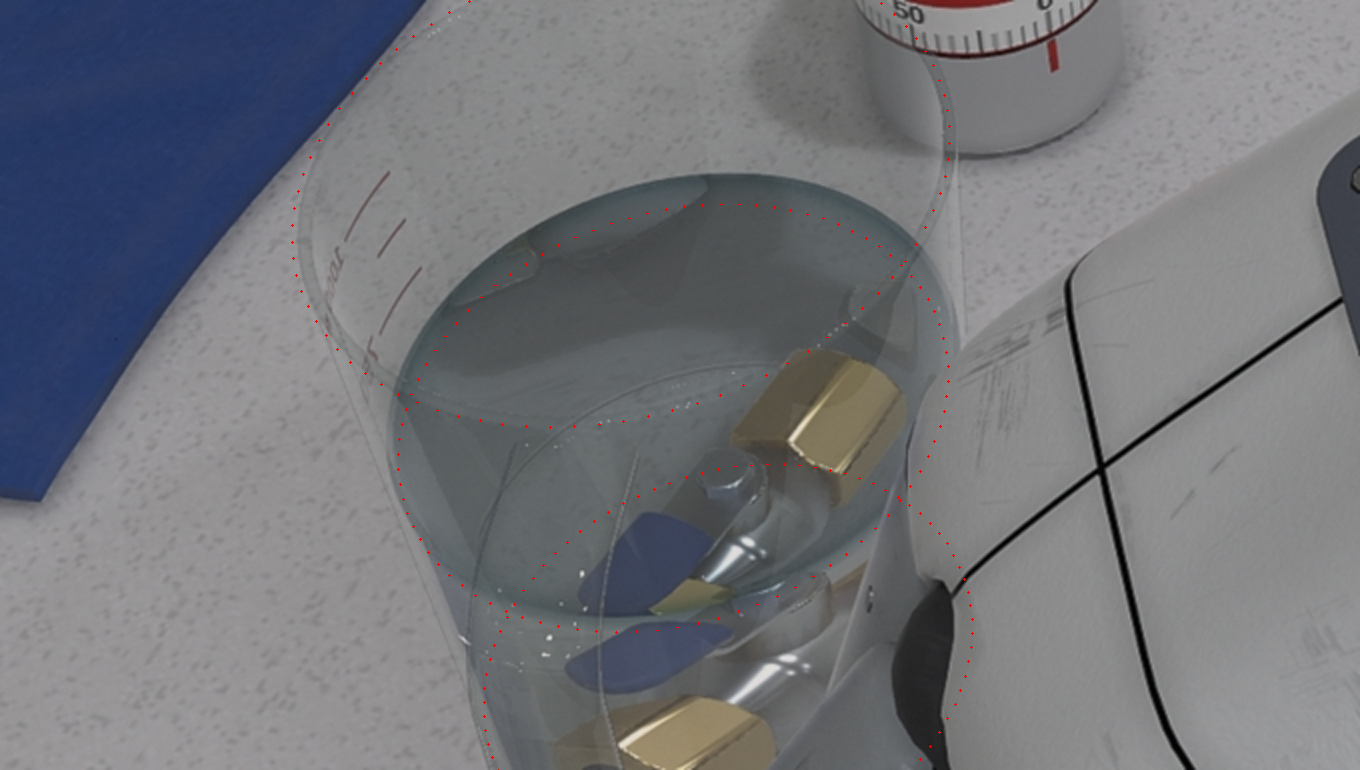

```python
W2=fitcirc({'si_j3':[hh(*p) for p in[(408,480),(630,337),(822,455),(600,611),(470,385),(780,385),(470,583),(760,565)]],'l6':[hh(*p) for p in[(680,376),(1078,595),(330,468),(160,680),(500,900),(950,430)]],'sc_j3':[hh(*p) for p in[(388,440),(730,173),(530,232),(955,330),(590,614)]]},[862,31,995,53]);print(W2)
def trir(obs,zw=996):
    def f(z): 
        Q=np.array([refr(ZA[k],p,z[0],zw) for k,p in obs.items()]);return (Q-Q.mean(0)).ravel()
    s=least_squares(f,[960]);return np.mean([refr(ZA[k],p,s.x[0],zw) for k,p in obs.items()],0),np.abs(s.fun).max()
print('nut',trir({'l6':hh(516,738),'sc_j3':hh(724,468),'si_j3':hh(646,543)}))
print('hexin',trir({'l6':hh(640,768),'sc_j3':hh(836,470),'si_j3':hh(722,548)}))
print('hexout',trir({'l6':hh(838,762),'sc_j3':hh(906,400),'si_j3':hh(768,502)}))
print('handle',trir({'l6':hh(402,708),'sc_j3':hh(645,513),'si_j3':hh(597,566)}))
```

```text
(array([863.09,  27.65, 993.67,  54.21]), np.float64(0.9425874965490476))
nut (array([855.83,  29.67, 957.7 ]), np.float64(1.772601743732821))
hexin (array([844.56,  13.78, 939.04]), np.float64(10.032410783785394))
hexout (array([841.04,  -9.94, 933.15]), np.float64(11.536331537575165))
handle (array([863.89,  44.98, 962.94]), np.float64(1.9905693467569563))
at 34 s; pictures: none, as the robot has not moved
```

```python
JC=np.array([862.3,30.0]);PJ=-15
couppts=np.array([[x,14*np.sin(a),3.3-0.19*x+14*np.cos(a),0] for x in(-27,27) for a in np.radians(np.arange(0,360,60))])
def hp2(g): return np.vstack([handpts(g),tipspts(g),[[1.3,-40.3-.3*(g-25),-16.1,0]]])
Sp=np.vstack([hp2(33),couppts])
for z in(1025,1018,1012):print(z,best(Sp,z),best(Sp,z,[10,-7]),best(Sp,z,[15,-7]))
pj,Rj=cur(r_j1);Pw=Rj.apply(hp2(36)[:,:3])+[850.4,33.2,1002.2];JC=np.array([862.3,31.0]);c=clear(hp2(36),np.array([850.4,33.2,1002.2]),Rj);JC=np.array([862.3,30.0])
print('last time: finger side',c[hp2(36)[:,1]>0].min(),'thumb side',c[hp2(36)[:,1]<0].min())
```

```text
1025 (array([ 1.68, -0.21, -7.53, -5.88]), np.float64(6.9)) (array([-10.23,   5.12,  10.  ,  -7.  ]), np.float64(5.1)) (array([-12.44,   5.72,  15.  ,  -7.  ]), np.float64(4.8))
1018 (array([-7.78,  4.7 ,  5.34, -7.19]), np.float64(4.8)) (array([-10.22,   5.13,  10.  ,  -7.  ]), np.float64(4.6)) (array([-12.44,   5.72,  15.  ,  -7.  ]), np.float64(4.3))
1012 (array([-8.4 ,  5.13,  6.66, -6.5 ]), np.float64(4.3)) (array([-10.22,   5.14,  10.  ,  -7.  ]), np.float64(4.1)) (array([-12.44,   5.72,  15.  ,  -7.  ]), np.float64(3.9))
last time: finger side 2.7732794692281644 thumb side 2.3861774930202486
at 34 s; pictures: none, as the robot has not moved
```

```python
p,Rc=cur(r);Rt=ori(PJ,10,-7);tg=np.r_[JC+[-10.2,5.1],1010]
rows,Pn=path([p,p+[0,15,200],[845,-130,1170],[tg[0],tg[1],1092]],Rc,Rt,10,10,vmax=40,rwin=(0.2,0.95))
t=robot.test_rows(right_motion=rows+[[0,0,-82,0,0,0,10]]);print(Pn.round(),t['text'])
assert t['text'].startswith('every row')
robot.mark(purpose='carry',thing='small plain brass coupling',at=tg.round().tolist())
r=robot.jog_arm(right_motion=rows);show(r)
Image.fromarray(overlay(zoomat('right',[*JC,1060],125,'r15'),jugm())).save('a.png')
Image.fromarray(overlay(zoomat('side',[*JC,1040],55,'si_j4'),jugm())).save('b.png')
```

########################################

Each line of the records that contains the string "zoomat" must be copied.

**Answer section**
Image.fromarray(overlay(zoomat('right',[*JC,1060],125,'r15'),jugm())).save('a.png')
Image.fromarray(overlay(zoomat('side',[*JC,1040],55,'si_j4'),jugm())).save('b.png')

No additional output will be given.